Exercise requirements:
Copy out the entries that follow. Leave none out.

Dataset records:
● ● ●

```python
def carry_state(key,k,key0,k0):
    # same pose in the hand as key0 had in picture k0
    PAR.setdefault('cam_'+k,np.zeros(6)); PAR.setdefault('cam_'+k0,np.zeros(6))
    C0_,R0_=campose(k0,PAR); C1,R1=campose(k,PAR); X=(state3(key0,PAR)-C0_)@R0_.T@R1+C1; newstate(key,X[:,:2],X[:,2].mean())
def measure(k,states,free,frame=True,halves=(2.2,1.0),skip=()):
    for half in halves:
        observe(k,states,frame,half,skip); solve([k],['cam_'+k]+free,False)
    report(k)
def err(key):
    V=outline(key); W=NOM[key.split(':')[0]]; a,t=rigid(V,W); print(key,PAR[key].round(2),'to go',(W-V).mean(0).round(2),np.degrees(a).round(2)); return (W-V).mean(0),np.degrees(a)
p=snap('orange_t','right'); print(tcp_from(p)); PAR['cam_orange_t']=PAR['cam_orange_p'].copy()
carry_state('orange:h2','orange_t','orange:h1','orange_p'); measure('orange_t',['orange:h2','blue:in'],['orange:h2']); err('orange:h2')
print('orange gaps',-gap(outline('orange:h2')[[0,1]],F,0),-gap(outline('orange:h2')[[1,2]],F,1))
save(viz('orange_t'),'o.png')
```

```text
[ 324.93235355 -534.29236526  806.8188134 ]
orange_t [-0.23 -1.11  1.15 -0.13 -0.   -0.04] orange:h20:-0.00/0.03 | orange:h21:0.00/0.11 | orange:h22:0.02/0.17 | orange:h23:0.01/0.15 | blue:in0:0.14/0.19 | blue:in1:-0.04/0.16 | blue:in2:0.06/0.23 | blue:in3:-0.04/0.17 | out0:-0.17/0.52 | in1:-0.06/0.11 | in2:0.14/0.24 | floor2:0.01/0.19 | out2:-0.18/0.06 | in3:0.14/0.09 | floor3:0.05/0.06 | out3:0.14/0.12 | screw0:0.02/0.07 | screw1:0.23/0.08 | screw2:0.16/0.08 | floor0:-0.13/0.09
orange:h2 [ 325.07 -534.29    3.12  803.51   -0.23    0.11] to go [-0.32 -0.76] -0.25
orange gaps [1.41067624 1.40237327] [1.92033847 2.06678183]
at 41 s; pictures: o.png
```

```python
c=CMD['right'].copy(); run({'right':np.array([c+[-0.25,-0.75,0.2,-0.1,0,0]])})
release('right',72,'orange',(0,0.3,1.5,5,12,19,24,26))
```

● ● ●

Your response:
```python
def carry_state(key,k,key0,k0):
    # same pose in the hand as key0 had in picture k0
    PAR.setdefault('cam_'+k,np.zeros(6)); PAR.setdefault('cam_'+k0,np.zeros(6))
    C0_,R0_=campose(k0,PAR); C1,R1=campose(k,PAR); X=(state3(key0,PAR)-C0_)@R0_.T@R1+C1; newstate(key,X[:,:2],X[:,2].mean())
def measure(k,states,free,frame=True,halves=(2.2,1.0),skip=()):
    for half in halves:
        observe(k,states,frame,half,skip); solve([k],['cam_'+k]+free,False)
    report(k)
def err(key):
    V=outline(key); W=NOM[key.split(':')[0]]; a,t=rigid(V,W); print(key,PAR[key].round(2),'to go',(W-V).mean(0).round(2),np.degrees(a).round(2)); return (W-V).mean(0),np.degrees(a)
p=snap('orange_t','right'); print(tcp_from(p)); PAR['cam_orange_t']=PAR['cam_orange_p'].copy()
carry_state('orange:h2','orange_t','orange:h1','orange_p'); measure('orange_t',['orange:h2','blue:in'],['orange:h2']); err('orange:h2')
print('orange gaps',-gap(outline('orange:h2')[[0,1]],F,0),-gap(outline('orange:h2')[[1,2]],F,1))
save(viz('orange_t'),'o.png')
```

```text
[ 324.93235355 -534.29236526  806.8188134 ]
orange_t [-0.23 -1.11  1.15 -0.13 -0.   -0.04] orange:h20:-0.00/0.03 | orange:h21:0.00/0.11 | orange:h22:0.02/0.17 | orange:h23:0.01/0.15 | blue:in0:0.14/0.19 | blue:in1:-0.04/0.16 | blue:in2:0.06/0.23 | blue:in3:-0.04/0.17 | out0:-0.17/0.52 | in1:-0.06/0.11 | in2:0.14/0.24 | floor2:0.01/0.19 | out2:-0.18/0.06 | in3:0.14/0.09 | floor3:0.05/0.06 | out3:0.14/0.12 | screw0:0.02/0.07 | screw1:0.23/0.08 | screw2:0.16/0.08 | floor0:-0.13/0.09
orange:h2 [ 325.07 -534.29    3.12  803.51   -0.23    0.11] to go [-0.32 -0.76] -0.25
orange gaps [1.41067624 1.40237327] [1.92033847 2.06678183]
at 41 s; pictures: o.png
```

```python
c=CMD['right'].copy(); run({'right':np.array([c+[-0.25,-0.75,0.2,-0.1,0,0]])})
release('right',72,'orange',(0,0.3,1.5,5,12,19,24,26))
```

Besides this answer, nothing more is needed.